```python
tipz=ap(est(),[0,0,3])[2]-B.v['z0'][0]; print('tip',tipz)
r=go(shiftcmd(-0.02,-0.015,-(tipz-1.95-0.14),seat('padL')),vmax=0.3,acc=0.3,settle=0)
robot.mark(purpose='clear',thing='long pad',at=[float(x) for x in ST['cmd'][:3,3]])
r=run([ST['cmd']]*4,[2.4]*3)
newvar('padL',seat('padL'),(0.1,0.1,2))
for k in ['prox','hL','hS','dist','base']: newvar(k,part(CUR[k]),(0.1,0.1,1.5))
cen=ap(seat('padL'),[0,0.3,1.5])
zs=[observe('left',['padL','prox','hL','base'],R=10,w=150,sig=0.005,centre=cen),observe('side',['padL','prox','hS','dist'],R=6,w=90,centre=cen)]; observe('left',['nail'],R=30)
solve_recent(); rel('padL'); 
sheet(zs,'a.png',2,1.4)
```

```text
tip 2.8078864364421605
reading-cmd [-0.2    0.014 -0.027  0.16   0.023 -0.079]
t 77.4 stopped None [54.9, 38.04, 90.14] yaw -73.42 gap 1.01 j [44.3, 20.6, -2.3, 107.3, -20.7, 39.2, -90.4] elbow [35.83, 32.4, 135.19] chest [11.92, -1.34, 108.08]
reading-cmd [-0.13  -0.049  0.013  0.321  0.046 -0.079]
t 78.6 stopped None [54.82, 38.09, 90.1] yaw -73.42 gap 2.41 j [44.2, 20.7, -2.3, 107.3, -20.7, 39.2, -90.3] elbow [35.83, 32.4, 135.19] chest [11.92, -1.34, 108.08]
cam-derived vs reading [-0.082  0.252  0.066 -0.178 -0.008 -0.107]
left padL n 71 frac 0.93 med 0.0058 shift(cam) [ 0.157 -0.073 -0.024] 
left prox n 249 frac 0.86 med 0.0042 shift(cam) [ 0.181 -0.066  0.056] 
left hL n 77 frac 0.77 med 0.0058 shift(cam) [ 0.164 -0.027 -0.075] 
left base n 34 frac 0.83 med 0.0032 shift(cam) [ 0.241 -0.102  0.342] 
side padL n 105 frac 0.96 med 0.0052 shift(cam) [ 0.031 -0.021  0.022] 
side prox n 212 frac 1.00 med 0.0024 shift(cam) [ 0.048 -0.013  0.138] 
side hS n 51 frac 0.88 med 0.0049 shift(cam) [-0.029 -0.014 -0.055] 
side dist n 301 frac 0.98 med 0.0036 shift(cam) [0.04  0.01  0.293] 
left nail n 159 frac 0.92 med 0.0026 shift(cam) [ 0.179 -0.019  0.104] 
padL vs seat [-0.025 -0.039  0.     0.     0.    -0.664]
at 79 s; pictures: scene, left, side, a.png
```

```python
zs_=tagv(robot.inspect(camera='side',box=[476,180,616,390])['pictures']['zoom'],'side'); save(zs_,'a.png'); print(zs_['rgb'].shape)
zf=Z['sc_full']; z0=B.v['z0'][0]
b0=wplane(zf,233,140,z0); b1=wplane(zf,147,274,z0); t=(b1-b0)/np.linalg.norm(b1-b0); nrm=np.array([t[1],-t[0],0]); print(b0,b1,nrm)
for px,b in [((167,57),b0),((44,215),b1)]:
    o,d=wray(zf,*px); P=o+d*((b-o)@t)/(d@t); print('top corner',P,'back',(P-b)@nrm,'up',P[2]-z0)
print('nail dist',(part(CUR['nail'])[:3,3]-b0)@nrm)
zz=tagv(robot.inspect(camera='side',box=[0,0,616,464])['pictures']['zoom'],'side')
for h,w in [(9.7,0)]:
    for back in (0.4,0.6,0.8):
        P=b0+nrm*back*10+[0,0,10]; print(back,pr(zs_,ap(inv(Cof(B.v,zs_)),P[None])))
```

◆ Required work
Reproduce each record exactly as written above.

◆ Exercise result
```python
tipz=ap(est(),[0,0,3])[2]-B.v['z0'][0]; print('tip',tipz)
r=go(shiftcmd(-0.02,-0.015,-(tipz-1.95-0.14),seat('padL')),vmax=0.3,acc=0.3,settle=0)
robot.mark(purpose='clear',thing='long pad',at=[float(x) for x in ST['cmd'][:3,3]])
r=run([ST['cmd']]*4,[2.4]*3)
newvar('padL',seat('padL'),(0.1,0.1,2))
for k in ['prox','hL','hS','dist','base']: newvar(k,part(CUR[k]),(0.1,0.1,1.5))
cen=ap(seat('padL'),[0,0.3,1.5])
zs=[observe('left',['padL','prox','hL','base'],R=10,w=150,sig=0.005,centre=cen),observe('side',['padL','prox','hS','dist'],R=6,w=90,centre=cen)]; observe('left',['nail'],R=30)
solve_recent(); rel('padL'); 
sheet(zs,'a.png',2,1.4)
```

```text
tip 2.8078864364421605
reading-cmd [-0.2    0.014 -0.027  0.16   0.023 -0.079]
t 77.4 stopped None [54.9, 38.04, 90.14] yaw -73.42 gap 1.01 j [44.3, 20.6, -2.3, 107.3, -20.7, 39.2, -90.4] elbow [35.83, 32.4, 135.19] chest [11.92, -1.34, 108.08]
reading-cmd [-0.13  -0.049  0.013  0.321  0.046 -0.079]
t 78.6 stopped None [54.82, 38.09, 90.1] yaw -73.42 gap 2.41 j [44.2, 20.7, -2.3, 107.3, -20.7, 39.2, -90.3] elbow [35.83, 32.4, 135.19] chest [11.92, -1.34, 108.08]
cam-derived vs reading [-0.082  0.252  0.066 -0.178 -0.008 -0.107]
left padL n 71 frac 0.93 med 0.0058 shift(cam) [ 0.157 -0.073 -0.024] 
left prox n 249 frac 0.86 med 0.0042 shift(cam) [ 0.181 -0.066  0.056] 
left hL n 77 frac 0.77 med 0.0058 shift(cam) [ 0.164 -0.027 -0.075] 
left base n 34 frac 0.83 med 0.0032 shift(cam) [ 0.241 -0.102  0.342] 
side padL n 105 frac 0.96 med 0.0052 shift(cam) [ 0.031 -0.021  0.022] 
side prox n 212 frac 1.00 med 0.0024 shift(cam) [ 0.048 -0.013  0.138] 
side hS n 51 frac 0.88 med 0.0049 shift(cam) [-0.029 -0.014 -0.055] 
side dist n 301 frac 0.98 med 0.0036 shift(cam) [0.04  0.01  0.293] 
left nail n 159 frac 0.92 med 0.0026 shift(cam) [ 0.179 -0.019  0.104] 
padL vs seat [-0.025 -0.039  0.     0.     0.    -0.664]
at 79 s; pictures: scene, left, side, a.png
```

```python
zs_=tagv(robot.inspect(camera='side',box=[476,180,616,390])['pictures']['zoom'],'side'); save(zs_,'a.png'); print(zs_['rgb'].shape)
zf=Z['sc_full']; z0=B.v['z0'][0]
b0=wplane(zf,233,140,z0); b1=wplane(zf,147,274,z0); t=(b1-b0)/np.linalg.norm(b1-b0); nrm=np.array([t[1],-t[0],0]); print(b0,b1,nrm)
for px,b in [((167,57),b0),((44,215),b1)]:
    o,d=wray(zf,*px); P=o+d*((b-o)@t)/(d@t); print('top corner',P,'back',(P-b)@nrm,'up',P[2]-z0)
print('nail dist',(part(CUR['nail'])[:3,3]-b0)@nrm)
zz=tagv(robot.inspect(camera='side',box=[0,0,616,464])['pictures']['zoom'],'side')
for h,w in [(9.7,0)]:
    for back in (0.4,0.6,0.8):
        P=b0+nrm*back*10+[0,0,10]; print(back,pr(zs_,ap(inv(Cof(B.v,zs_)),P[None])))
```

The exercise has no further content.